Molex Polymicro Technologies optical fibre onboard ICESat-2

Molex has announced that its Polymicro Technologies optical fibre is being used to build NASA’s Ice, Cloud and Land Elevation Satellite-2 (ICESat-2). The satellite, slated for launch in 2017 from Vandenberg Air Force Base in California, will measure changes in Earth features, from melting ice sheets and thinning sea ice to growing trees.


The specialty optical fibre from Molex will be used on board ICESat-2 and in Ground Support Equipment (GSE) assemblies that enable integration and testing. The custom fibres are composed of high OH glass/glass fibre, including a glass core, glass cladding layer, acrylate buffer and a protective Nylon outer jacket.


“We are extremely proud to be a part of this vital NASA project and look forward to continued collaboration on future projects,” said Gary MacDonald, technical sales supervisor, Molex. “Molex has an ongoing relationship with NASA Goddard and our optical fibre is currently in use on the Mars Rover Curiosity as well. We consider it an honour and a privilege to have been chosen to supply our custom fibre on such a remarkable venture.”


ICESat-2’s photon-counting laser altimeter will measure the round trip time of individual laser photons reflecting off the ground and returning to the satellite’s receiver telescopes at a rate of 10,000 laser pulses per second.
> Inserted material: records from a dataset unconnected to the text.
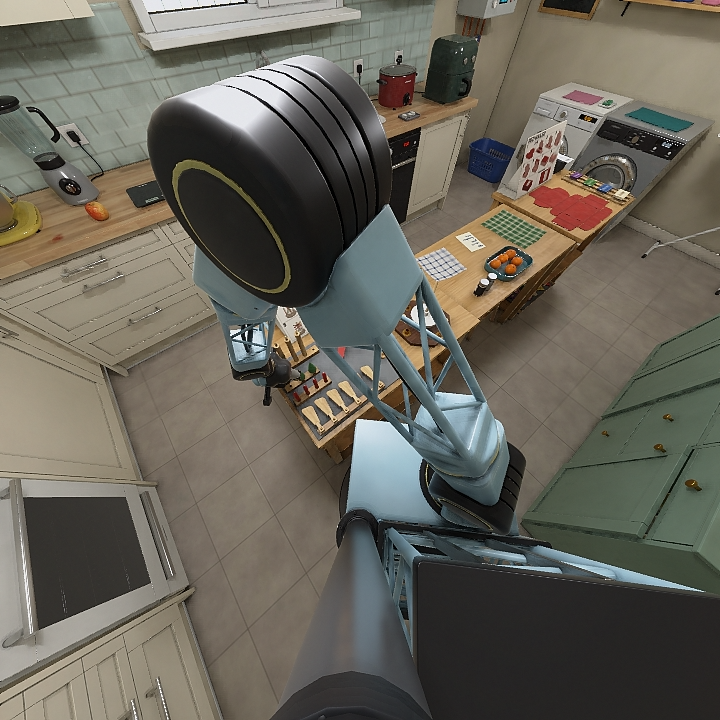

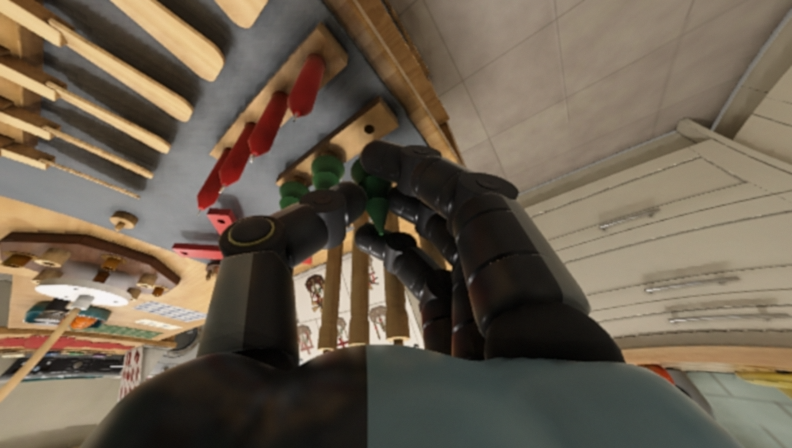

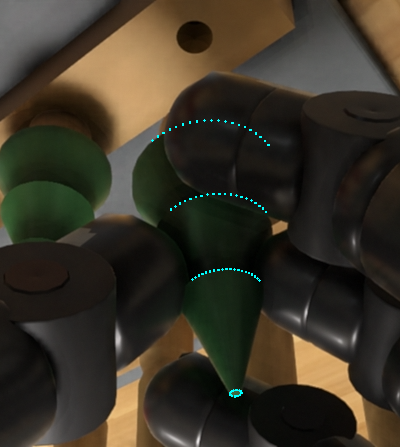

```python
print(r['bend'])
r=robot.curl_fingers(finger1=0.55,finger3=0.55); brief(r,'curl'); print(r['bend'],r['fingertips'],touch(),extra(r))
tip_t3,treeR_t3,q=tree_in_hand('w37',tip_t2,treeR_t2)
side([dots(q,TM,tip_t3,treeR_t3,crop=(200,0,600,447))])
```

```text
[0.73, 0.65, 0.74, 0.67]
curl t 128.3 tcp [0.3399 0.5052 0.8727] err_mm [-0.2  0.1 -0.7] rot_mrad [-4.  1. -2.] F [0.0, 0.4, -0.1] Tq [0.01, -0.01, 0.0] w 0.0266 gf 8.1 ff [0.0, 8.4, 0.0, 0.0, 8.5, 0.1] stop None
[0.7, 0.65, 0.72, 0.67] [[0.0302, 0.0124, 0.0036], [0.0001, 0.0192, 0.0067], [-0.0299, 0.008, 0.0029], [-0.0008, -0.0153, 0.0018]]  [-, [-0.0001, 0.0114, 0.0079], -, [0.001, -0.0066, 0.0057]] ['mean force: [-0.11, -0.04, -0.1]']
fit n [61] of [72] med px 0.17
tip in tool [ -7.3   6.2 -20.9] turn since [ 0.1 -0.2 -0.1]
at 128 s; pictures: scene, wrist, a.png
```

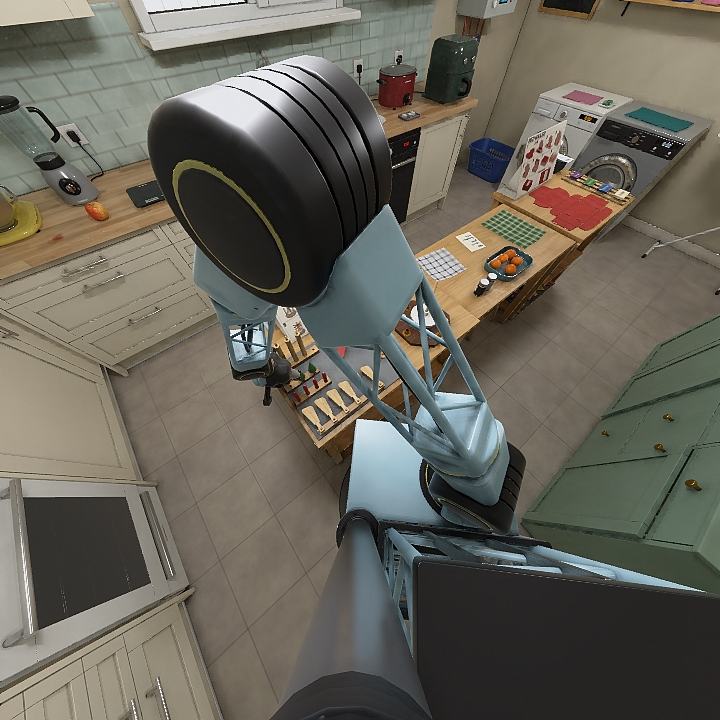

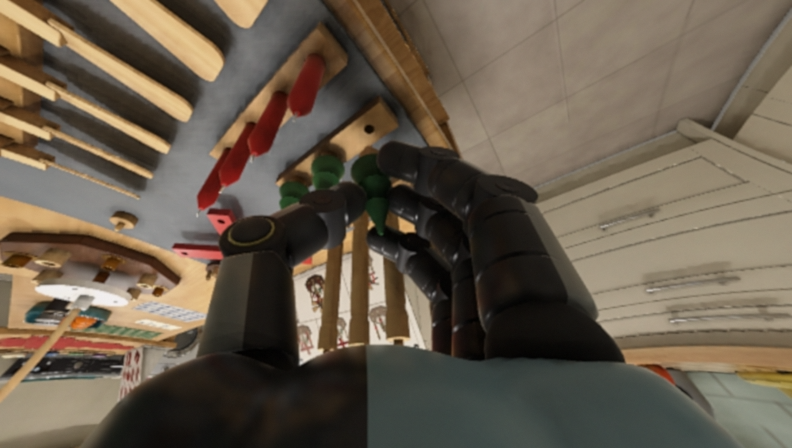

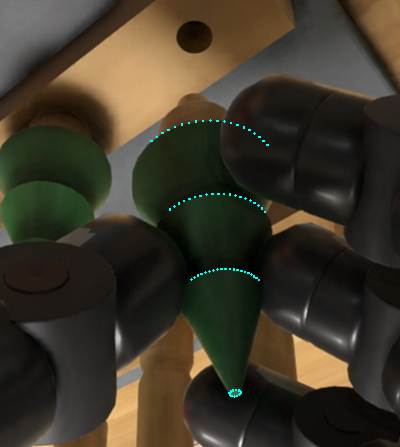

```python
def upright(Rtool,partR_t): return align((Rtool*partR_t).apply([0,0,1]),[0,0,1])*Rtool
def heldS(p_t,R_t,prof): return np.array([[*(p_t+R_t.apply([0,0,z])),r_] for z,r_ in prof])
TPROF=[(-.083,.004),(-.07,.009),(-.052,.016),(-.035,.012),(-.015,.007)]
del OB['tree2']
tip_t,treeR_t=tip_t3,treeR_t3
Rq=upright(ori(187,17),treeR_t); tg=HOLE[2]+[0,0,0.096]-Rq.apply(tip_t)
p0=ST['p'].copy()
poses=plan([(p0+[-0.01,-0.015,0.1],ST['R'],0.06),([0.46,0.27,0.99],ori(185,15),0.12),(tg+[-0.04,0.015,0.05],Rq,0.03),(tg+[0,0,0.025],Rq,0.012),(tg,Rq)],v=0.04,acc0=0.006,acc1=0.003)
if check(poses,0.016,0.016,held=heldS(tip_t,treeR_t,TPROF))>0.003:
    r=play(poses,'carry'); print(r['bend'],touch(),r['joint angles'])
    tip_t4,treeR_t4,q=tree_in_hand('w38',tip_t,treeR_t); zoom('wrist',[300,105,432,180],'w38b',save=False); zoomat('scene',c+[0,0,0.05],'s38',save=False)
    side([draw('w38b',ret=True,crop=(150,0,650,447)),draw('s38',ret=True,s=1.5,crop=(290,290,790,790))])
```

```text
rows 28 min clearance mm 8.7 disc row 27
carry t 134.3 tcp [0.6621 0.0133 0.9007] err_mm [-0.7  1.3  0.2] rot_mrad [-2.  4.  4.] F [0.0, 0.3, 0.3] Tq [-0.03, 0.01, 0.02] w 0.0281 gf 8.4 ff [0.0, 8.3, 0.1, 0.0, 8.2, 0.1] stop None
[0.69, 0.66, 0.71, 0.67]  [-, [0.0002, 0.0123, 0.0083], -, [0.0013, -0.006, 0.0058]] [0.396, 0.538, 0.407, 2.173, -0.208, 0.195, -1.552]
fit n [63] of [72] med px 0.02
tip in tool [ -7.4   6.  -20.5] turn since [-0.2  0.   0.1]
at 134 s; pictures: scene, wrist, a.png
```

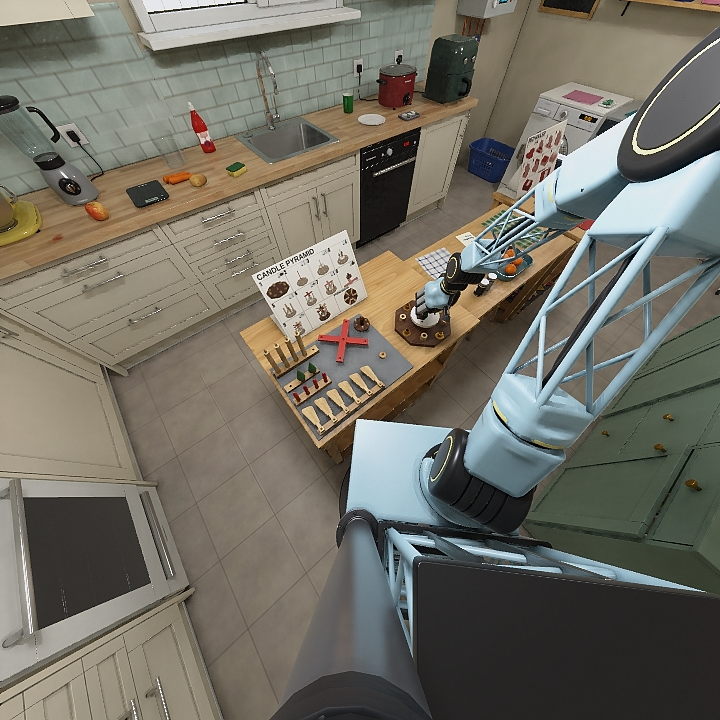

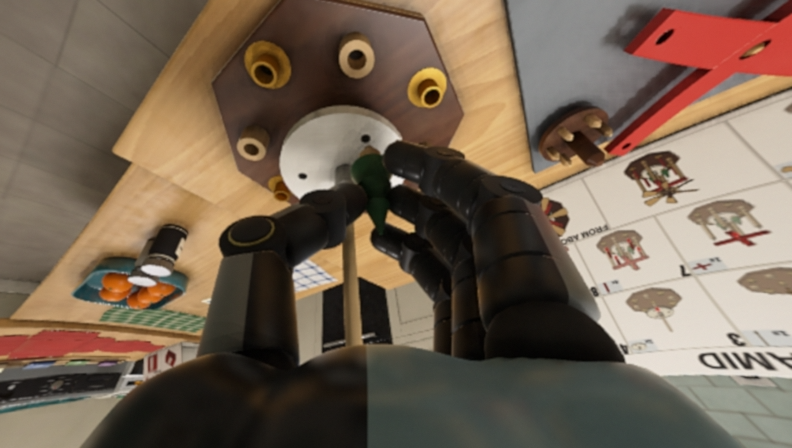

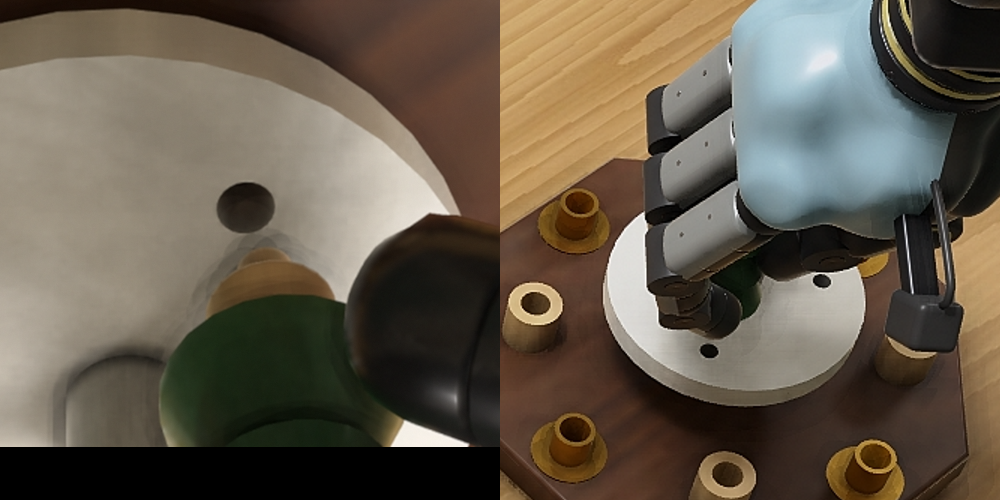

By matching those times with the satellite’s precise location in space, the mission will determine the elevation of features on Earth.


Earth’s warming climate is shrinking sea ice and melting land ice at the poles and in mountain glaciers, raising sea levels. ICESat-2’s ability to precisely measure elevation will allow scientists to see where ice is flowing, melting or growing and to investigate the global impacts of these changes. It will build on key elevation observations of the cryosphere begun by the original ICESat satellite (2003 to 2009) and the Operation IceBridge airborne campaign (2009 to the present) to provide a continuous record of changes occurring in the 21st century. The 3,483-pound ICESat-2 will have a design life of three years and enough fuel to operate for seven years.